This directory is the operational contract for AI agents working on WebLogcat. Each agent that reads it is also expected to improve it — when you discover a non-obvious gotcha, a missing convention, or a class of bug other agents have hit, fold the learning back in. The directory only stays useful if it grows with the codebase.
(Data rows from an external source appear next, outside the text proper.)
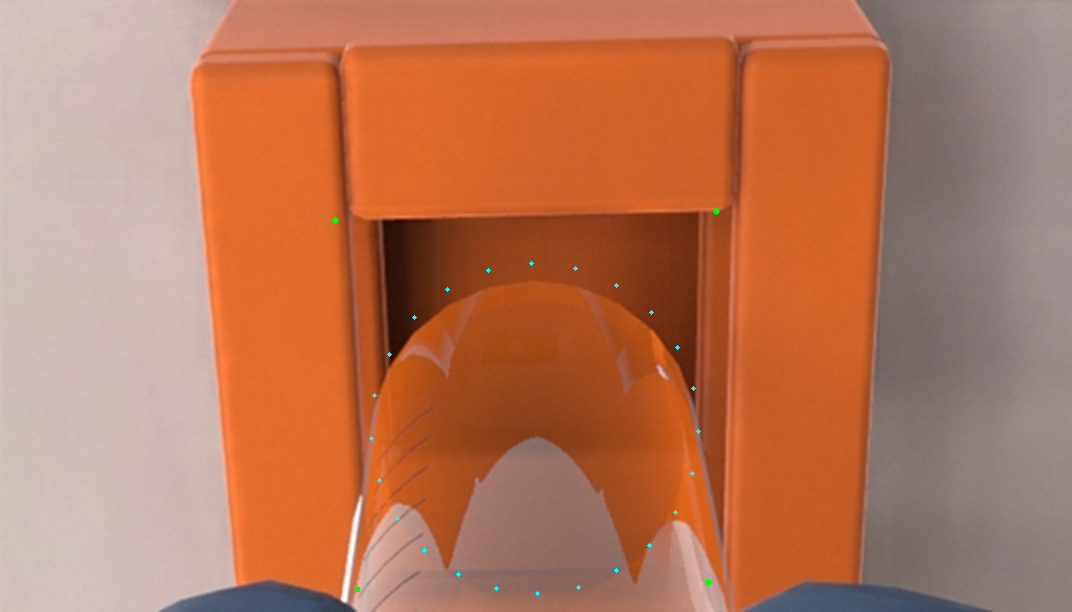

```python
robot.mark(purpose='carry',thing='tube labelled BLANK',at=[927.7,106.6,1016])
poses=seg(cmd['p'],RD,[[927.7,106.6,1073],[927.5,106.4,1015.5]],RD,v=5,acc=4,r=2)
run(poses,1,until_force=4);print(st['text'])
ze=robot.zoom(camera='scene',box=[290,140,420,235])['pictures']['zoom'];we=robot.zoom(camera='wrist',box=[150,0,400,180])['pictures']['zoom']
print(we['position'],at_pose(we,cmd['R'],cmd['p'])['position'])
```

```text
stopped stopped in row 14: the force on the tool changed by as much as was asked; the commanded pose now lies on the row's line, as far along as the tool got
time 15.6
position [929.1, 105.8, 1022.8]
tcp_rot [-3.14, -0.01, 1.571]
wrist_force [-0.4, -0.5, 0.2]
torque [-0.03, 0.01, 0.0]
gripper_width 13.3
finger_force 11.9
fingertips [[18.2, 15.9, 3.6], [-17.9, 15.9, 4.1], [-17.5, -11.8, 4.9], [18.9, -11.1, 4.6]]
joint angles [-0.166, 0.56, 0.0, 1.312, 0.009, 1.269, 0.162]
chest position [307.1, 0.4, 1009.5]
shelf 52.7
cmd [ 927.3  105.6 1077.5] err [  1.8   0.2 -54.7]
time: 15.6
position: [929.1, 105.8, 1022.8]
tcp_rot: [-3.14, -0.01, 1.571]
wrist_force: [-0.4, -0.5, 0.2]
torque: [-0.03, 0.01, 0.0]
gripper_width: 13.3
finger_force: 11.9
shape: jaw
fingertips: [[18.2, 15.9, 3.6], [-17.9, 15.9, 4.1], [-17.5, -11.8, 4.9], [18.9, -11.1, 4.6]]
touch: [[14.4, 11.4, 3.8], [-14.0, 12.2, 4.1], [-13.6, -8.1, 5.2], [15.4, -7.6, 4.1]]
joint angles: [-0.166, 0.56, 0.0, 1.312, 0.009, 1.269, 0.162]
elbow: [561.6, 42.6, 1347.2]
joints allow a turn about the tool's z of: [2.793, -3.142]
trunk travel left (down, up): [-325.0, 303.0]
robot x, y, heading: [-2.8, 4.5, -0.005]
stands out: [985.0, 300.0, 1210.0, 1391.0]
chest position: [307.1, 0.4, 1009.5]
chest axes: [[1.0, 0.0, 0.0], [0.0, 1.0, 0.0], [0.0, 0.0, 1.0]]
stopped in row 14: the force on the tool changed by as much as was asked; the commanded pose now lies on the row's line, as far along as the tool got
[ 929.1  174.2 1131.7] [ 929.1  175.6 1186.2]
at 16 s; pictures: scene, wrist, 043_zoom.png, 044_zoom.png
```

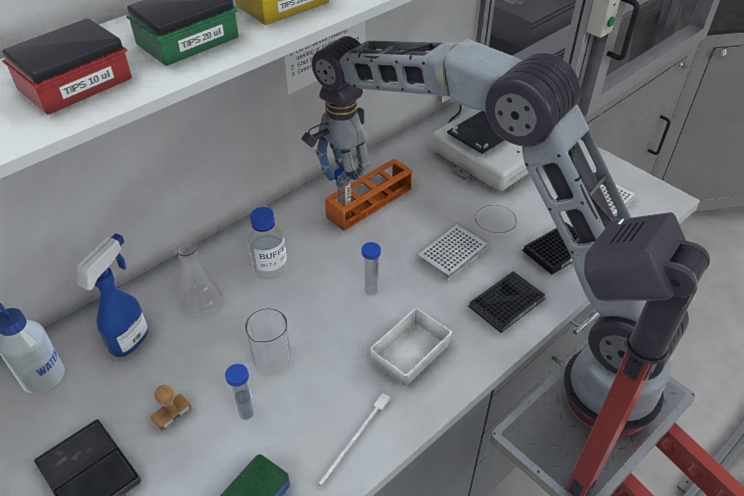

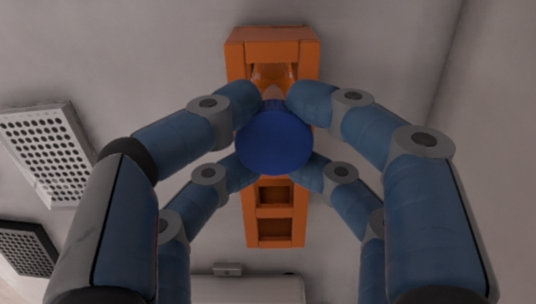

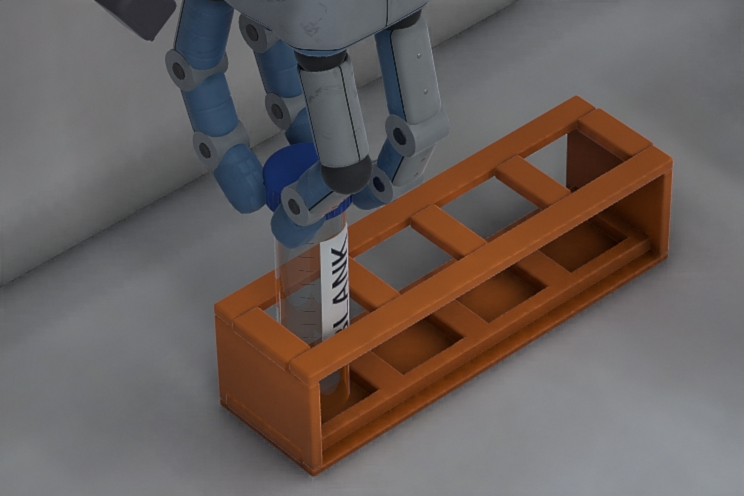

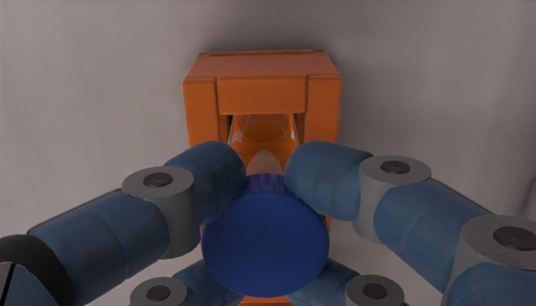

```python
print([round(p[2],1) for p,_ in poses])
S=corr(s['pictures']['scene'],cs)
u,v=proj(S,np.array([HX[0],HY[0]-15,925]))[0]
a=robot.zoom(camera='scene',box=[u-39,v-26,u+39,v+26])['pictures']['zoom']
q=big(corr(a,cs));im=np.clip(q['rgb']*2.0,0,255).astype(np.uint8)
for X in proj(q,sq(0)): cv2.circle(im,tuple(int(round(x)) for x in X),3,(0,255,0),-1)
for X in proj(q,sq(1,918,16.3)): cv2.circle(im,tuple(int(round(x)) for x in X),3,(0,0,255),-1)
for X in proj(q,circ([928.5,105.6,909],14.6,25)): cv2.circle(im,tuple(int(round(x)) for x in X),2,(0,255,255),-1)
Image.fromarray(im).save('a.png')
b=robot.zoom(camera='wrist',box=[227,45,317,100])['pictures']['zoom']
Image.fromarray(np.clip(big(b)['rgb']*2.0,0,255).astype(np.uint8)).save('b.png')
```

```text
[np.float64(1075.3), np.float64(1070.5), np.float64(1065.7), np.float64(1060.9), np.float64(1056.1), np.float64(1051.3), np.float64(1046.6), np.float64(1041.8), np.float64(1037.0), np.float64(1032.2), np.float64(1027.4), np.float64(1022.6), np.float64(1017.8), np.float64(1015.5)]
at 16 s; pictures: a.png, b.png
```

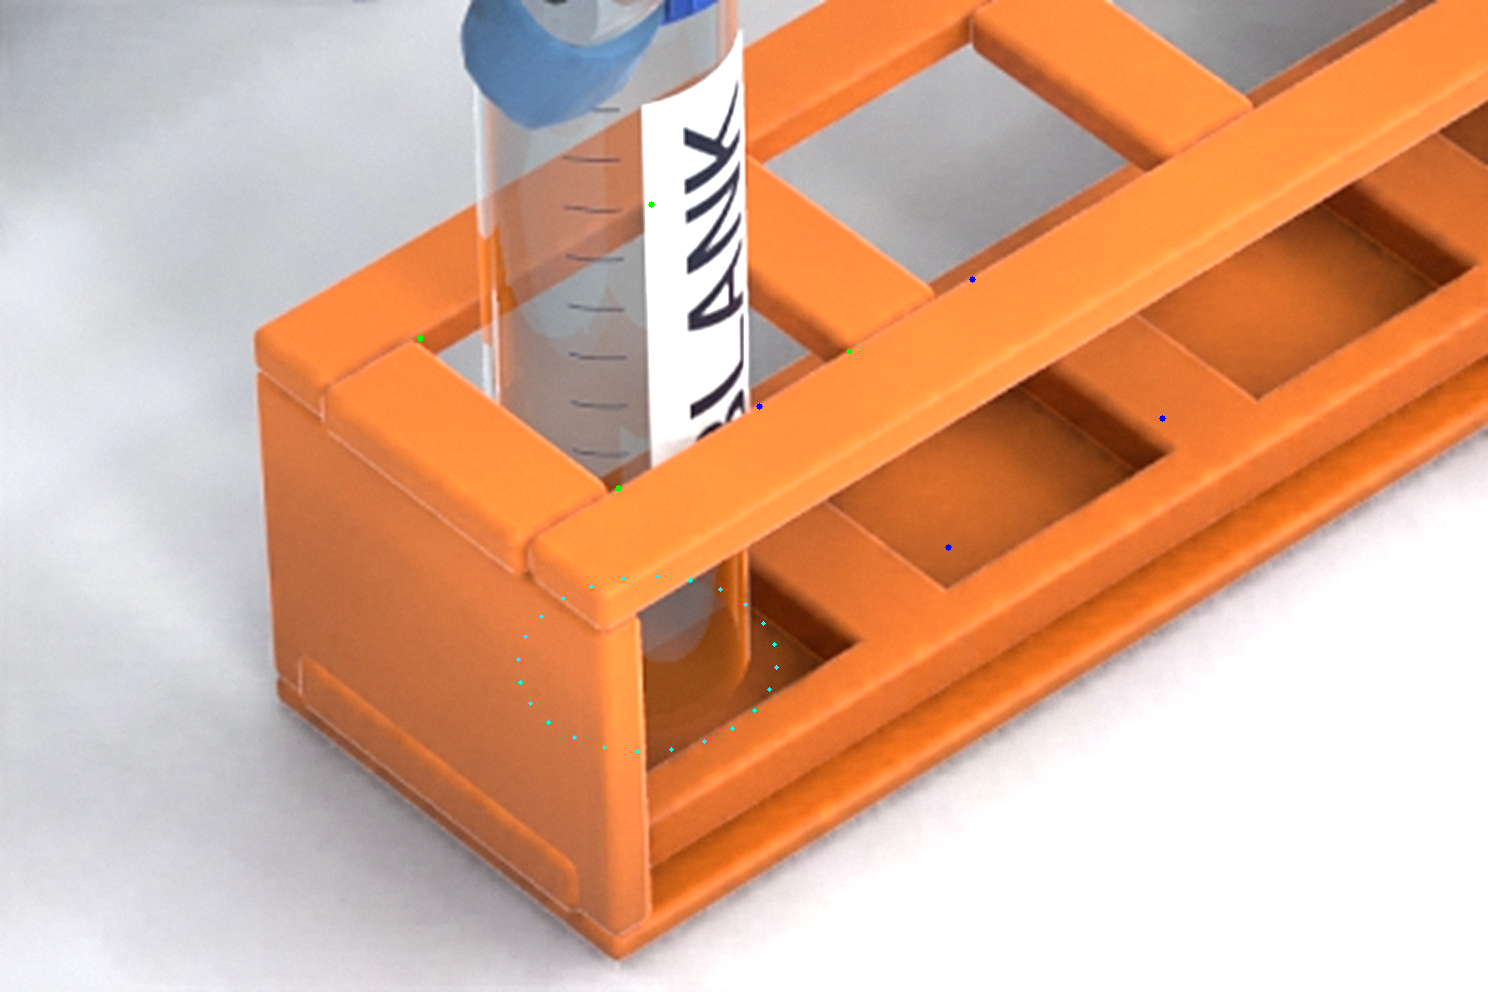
That said: an unmaintained bots/ directory rots faster than user docs because every agent that reads it is also a potential editor. The rules below are guard-rails against the room collapsing.

When to update

Update bots/ when any of the following is true:

  • You hit a non-obvious gotcha (a selector that needed special handling; a hook that fires twice in dev; a build flag whose default differs between local and CI). Future agents will hit it too. Fold it into the relevant file.
  • You discover a convention the existing docs don't mention — e.g. "Settings modals always use this hook" — and you have at least three concrete examples in src/ to back it up.
  • You add a new piece of agent-runnable infrastructure (a new npm script, a new contract file, a deploy step that requires manual setup). Document it next to the existing equivalents.
  • You find a stale or wrong claim and replace it with the corrected version (preferring edit over append + contradict).

Do not update bots/ when:

  • You're tempted to record a one-off observation or a personal preference.
  • The "rule" you'd be writing only applied to the specific PR you just shipped (e.g. "in PR #42 we did X" is not a contract).
  • It's user-facing — that belongs in features/.
  • It's contributor-facing prose for humans — that belongs in devs/.

When to remove or trim

bots/ decays if it only ever grows. A shorter, accurate directory is worth more than a long, decaying one — be willing to delete, not just rewrite. Remove or trim content when any of the following is true:

  • The claim is wrong. A directive contradicts the code as it ships today. Read the code; either fix it to match the doc, or delete the doc. Don't leave both versions in place hoping a reviewer notices.
  • The advice is obsolete. A "watch out for X" warning whose underlying cause has been fixed (a dependency upgrade, a refactor, a deprecated API removed). Future agents will read it and waste effort handling a problem they don't have.
  • The "rule" was always a one-off. A line that documents a specific PR's choice rather than a general invariant. ("In PR #42 we used Y" — delete.) The git history is the right place for those.
  • It's duplicated. The same directive appears in two files. Keep one canonical copy; replace the other with a one-line pointer (see [X](./x)) or delete entirely if the pointer adds nothing.
  • The matching code was removed. A widget contract section references a deleted helper or a CSS class no widget carries any more. The doc must follow.
  • The page exceeded its budget for a non-load-bearing reason. Tangents, rationale paragraphs, "by the way" notes that aren't contracts — fair game for cutting. Keep imperative directives; cut explanatory prose if it isn't earning its lines.
  • A previous agent made it worse. See the recovery section below.

How to remove safely:

  1. Check the protected directives list first. If what you're about to remove is on it, stop — restore from git history instead and flag in the PR. If what you're removing is itself a protected-directive entry, it must not leave; only the content describing that entry can be edited for clarity.
  2. Grep for inbound links. A directive may be referenced by CLAUDE.md, devs/docs-conventions.md, or a sibling page in bots/. Update or remove those references in the same diff so the docs site doesn't ship dead links.
    bash
    git grep -n 'old-thing'
  3. Prefer edit over delete-and-rewrite. If a directive needs sharpening, edit it in place — don't add a contradicting one below and leave the original. git log -p docs/bots/<file>.md should read as a coherent series of refinements, not a stack of half-corrected positions.
  4. Summarise the cut in the PR description. One line, e.g. Removed obsolete WebUSB-on-localhost note — fixed in @yume-chan/adb 2.6. Reviewers can't catch silent regressions in agent contracts otherwise.
  5. If you're unsure, ask. Removal is harder to undo than addition — when in doubt, surface the call to the user rather than guessing.

Where to write

Append to an existing file before creating a new one. Each file in bots/ covers a stable concern (the widget contract; doc-sync; test-sync; the screenshot pipeline; this page). Almost every learning fits inside one of those. New files multiply the surface a future agent has to scan before it can act — keep the directory small.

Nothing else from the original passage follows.